Por el otro, el trío de Camilo Castaldi, Tata Bigorra y Toly Ramírez, que confirmó al diario El Mercurio que la banda arreglará el asunto en tribunales, pues "lo que Cristián está pidiendo, no se lo podemos dar". Subterráneamente, lo que Moraga busca —según Castaldi— es que el grupo se disuelva y sus músicos continúen trabajando en un proyecto totalmente nuevo. "Los Tetas sin Camilo o sin mí, no son Los Tetas", confirmó Cee Funk al matutino.

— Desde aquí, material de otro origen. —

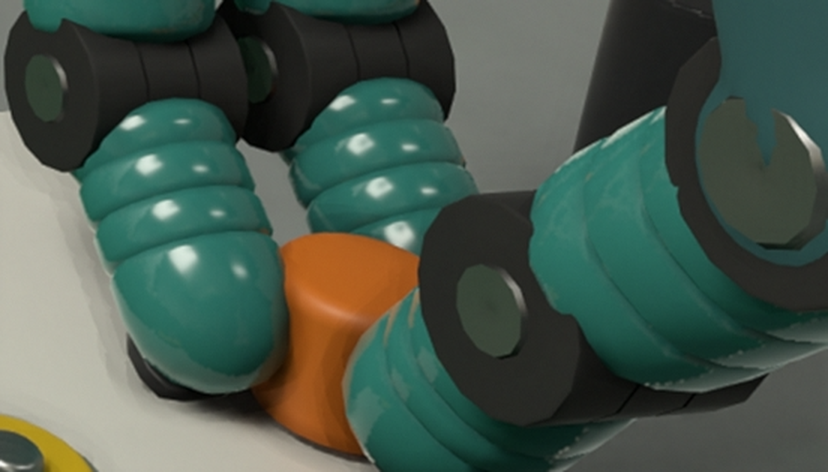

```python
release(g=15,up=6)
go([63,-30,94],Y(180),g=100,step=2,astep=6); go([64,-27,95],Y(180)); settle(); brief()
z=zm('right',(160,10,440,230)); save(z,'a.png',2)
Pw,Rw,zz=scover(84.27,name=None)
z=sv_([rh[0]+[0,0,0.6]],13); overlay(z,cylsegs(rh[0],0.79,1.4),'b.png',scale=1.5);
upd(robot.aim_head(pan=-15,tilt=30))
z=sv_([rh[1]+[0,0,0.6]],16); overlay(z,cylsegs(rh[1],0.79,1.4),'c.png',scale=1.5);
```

"La verdad es que Los Tetas hace rato deberían estar descansando". Por mientras, el trío de Castaldi, Bigorra y Ramírez no piensa dejar de trabajar. Hasta que el asunto no se aclare, se presentan bajo el nombre T-Funk, un combo al cual se ha integrado el primer bajista de Los Tetas, Rulo, y Bitman (Bitman & Roban) como invitados. La banda porfía en que este año sacará un nuevo disco, a como dé lugar.
"La envidia está matando a Los Tetas. No hemos sido mala onda en ningún momento, pero no se pueden hacer acusaciones de este tipo todo el tiempo: que tú me tienes esto o lo otro.Si hay un barco y se va un marinero, no se tiene por qué hundir", sostiene Castaldi También en su debut solista trabaja el hombre del conflicto, Cee Funk.